E-Sport - Steuerfahnder ermitteln gegen Teams in NRW

Wie Gameswirtschaft berichtet, nehmen Steuerfahnder in NRW gerade die Verdienste von E-Sport-Teams unter die Lupe.

von Elena Schulz,
07.10.2018 16:10 Uhr

E-Sport ist mittlerweile auch in Deutschland eine große Sache, weshalb ihn auch Steuerfahnder ins Visier nehmen.E-Sport ist mittlerweile auch in Deutschland eine große Sache, weshalb ihn auch Steuerfahnder ins Visier nehmen.

Wie Gameswirtschaft berichtet, nehmen Steuerfahnder gerade die Einnahmen deutscher E-Sportler in Nordrhein-Westfalen unter die Lupe. Eine Sondereinheit untersucht gemeinsam mit dem Bochumer Finanzamt für Steuerstrafsachen und Steuerfahndung deutsche E-Sport-Teams, ebenso wie Veranstalter und einzelne Spieler. Dabei handelt es sich aber um eine Vorfeldermittlung und keine direkte Reaktion auf eine Staftat.

Anschließend sollen die gesammelten Daten und Unterlagen an die Oberfinanzdirektion Nordrhein-Westfalen weitergeleitet werden.
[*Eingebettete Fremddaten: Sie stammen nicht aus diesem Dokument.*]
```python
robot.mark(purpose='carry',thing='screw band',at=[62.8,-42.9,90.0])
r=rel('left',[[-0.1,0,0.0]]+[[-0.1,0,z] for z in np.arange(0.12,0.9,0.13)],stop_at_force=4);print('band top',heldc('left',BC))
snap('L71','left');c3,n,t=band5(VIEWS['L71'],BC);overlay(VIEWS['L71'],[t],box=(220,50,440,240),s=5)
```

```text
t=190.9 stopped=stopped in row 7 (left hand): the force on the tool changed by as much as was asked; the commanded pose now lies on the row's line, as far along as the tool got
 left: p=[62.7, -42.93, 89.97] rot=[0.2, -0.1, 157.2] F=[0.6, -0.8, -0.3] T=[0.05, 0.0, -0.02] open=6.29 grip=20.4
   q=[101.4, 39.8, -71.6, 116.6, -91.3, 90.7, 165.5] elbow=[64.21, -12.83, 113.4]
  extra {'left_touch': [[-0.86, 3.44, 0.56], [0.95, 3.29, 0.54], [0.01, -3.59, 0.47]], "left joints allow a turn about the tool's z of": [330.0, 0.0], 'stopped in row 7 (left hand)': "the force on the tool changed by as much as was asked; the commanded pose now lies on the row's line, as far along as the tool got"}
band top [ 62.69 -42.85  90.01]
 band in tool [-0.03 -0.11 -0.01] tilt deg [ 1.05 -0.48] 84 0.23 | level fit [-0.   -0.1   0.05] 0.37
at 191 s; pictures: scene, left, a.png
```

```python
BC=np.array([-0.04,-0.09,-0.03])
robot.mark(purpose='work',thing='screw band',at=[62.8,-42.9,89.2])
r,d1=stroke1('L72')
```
Ziel ist sei, die künftige Gestaltung von Verträgen, Sponsoren- und Preisgeldern, sowie Lohn-, Quellen- und Unternehmenssteuern von Veranstaltern zu erarbeiten, wie Gameswirtschaft (via Branchendienst Steuertip) ausführt.

GameStar-Podcast: Wie wird man E-Sportler?

E-Sport wächst, auch in Deutschland

NRW erscheint als Startpunkt für eine solche Aktion wenig überraschend, da es sich um den größten E-Sport-Standort in Deutschland neben Berlin handelt. In Köln ist zum Beispiel die Turtle Entertainment GmbH sesshaft, der weltweit größte Ligen- und Turnierveranstalter mit den Intel Extreme Masters oder der ESL One. ESL-Sponsoren sind große Konzerne wie Vodafone oder Mercedes-Benz.

Auch die Berliner Agentur Freakes 4U Gaming und die E-Sport-Organisation SK Gaming sind in NRW vertreten. Hinzu kommen noch die E-Sport-Teams von Bundesliga-Mannschaften wie Schalke 04 oder dem 1. FC Köln. Laut der Zahlen von Gameswirtschaft, können sich die Wachstumsraten des deutschen E-Sports deutlich sehen lassen: Branchenverband und Marktforscher rechnen dieses Jahr mit mindestens 90 Millionen Euro an Umsatz-Volumen, 2020 sollen es sogar 130 Millionen Euro werden.

Trotzdem ist E-Sport noch nicht überall akzeptiert: In der Schweiz gab es während einer Fußball-Partie einen Protest gegen den elektronischen Sport.